This remains a major challenge in many academic institutions. Editorial teams, journal managers and administrators are often expected to manage journals without structured training in editorial workflows, peer review management, publication ethics, indexing requirements, and journal administration. Our aim is to provide this much-needed training and support.
When academics, editors or journal leaders change roles, leave the institution, or move into different positions, journals may experience a leadership vacuum. We help institutions build broader internal capacity so that journal knowledge does not sit with one person only, but is shared across academic and administrative teams.

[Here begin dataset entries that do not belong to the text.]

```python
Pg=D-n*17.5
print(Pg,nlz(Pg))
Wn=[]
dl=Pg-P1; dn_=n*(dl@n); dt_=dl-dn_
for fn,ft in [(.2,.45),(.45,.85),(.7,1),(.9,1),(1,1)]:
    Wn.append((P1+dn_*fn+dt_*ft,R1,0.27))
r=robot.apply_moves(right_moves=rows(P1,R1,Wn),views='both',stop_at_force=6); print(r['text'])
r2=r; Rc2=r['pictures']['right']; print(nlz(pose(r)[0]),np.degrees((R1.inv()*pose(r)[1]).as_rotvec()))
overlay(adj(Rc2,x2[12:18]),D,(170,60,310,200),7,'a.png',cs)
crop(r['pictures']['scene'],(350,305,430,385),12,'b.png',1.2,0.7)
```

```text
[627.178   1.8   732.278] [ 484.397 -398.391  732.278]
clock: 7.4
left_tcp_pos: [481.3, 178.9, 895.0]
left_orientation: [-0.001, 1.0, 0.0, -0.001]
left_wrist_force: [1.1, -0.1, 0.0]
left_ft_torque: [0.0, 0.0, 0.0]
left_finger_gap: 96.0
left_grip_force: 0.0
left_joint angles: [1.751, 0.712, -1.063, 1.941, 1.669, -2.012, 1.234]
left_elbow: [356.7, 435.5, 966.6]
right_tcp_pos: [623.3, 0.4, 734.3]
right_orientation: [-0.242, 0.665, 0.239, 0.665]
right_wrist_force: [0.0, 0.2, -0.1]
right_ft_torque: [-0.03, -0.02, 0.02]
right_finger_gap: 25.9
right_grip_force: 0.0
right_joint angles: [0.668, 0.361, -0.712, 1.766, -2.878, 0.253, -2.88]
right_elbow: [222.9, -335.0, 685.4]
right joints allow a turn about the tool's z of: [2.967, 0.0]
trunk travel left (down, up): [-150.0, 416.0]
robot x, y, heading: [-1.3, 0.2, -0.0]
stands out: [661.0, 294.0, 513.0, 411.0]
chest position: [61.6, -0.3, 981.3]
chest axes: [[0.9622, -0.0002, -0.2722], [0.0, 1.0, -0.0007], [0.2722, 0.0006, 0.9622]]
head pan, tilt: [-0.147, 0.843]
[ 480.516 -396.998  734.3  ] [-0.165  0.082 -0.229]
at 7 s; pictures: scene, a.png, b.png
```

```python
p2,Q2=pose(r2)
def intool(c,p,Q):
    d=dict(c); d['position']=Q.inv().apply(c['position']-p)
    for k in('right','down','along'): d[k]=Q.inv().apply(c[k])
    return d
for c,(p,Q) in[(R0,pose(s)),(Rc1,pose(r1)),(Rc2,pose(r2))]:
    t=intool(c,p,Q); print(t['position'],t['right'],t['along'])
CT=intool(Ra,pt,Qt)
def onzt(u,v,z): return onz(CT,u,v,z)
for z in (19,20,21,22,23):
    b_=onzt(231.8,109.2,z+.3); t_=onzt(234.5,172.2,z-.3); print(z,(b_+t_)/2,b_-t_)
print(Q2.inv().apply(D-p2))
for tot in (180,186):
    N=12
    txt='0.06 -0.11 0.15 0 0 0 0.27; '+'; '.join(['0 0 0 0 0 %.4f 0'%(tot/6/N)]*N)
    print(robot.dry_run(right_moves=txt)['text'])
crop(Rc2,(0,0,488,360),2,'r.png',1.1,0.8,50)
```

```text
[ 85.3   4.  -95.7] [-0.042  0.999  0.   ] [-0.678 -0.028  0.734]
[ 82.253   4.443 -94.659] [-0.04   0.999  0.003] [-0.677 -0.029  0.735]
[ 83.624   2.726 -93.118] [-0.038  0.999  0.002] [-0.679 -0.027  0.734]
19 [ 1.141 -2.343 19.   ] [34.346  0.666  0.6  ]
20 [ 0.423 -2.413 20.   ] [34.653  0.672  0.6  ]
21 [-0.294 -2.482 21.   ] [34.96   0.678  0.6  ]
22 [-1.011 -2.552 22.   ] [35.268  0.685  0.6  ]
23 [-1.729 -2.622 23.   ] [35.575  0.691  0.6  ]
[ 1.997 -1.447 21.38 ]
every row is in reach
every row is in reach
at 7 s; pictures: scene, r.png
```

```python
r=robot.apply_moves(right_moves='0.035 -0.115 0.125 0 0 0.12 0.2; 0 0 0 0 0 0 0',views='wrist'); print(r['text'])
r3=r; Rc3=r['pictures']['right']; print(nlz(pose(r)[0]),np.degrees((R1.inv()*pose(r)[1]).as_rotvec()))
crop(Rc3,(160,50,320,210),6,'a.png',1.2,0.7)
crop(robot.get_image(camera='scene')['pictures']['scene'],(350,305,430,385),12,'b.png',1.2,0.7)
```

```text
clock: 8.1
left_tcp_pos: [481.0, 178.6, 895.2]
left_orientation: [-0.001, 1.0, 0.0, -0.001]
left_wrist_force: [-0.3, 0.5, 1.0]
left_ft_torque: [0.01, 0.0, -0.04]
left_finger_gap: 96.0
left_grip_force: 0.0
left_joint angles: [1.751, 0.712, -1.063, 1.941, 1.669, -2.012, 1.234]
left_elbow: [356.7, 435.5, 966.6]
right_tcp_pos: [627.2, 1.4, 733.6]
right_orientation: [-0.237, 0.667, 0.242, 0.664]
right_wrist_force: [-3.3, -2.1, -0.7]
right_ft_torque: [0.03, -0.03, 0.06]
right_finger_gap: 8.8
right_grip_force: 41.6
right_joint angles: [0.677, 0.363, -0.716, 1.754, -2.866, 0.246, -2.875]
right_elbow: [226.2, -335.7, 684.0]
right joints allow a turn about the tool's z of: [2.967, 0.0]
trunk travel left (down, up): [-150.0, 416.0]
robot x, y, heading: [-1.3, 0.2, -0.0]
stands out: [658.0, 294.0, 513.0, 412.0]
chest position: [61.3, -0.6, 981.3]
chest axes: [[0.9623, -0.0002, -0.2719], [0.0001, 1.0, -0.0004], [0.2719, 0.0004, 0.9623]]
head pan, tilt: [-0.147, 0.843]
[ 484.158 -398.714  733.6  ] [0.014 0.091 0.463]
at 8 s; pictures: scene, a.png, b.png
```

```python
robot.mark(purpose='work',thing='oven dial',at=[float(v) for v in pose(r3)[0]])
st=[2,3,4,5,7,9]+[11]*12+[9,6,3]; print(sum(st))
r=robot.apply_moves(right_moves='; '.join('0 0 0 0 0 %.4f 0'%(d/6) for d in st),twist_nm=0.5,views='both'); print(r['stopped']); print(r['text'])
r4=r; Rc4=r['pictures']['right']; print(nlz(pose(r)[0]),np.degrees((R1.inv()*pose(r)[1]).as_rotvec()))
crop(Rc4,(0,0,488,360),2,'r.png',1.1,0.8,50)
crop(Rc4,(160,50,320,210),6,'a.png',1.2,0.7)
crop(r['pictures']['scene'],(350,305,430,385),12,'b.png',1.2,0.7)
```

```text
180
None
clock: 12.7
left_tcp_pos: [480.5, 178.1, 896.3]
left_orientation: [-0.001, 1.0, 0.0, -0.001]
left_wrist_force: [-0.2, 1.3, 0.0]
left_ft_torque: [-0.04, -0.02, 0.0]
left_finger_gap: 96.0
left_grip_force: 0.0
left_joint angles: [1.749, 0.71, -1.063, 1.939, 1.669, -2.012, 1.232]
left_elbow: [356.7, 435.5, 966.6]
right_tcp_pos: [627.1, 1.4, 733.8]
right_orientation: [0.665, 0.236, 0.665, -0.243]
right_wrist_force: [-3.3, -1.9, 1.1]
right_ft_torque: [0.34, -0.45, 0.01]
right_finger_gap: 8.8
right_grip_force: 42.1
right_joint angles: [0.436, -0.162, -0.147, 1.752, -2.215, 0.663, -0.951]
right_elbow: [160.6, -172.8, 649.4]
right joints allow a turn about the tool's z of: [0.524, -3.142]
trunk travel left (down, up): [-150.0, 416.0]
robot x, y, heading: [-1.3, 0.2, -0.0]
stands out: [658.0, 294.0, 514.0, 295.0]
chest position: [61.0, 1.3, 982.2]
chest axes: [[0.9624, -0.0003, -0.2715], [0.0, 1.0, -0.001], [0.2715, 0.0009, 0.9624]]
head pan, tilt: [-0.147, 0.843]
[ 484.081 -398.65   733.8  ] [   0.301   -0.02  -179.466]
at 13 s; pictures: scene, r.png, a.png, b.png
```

For a journal to survive beyond individual champions, multiple staff members need the knowledge and skills to manage, lead and support the journal. Our approach ensures that institutions develop long-term capacity for sustainable academic journal management.
Many scholars and research groups would like to start their own academic journals outside formal institutional structures, but they often lack the technical infrastructure, editorial knowledge and practical guidance required to do so successfully.
Without access to proper journal platforms, publishing systems, training, policy guidance and compliance support, many promising journal ideas never move beyond the planning stage. We exist to bridge this gap by helping institutions, associations and individual journal founders build credible and sustainable journals.
Many journal teams need guidance on how to align their journals with recognised publishing standards, accreditation requirements, indexing criteria, publication ethics, peer review expectations and editorial governance practices. This support is essential for building credible, compliant and internationally visible journals.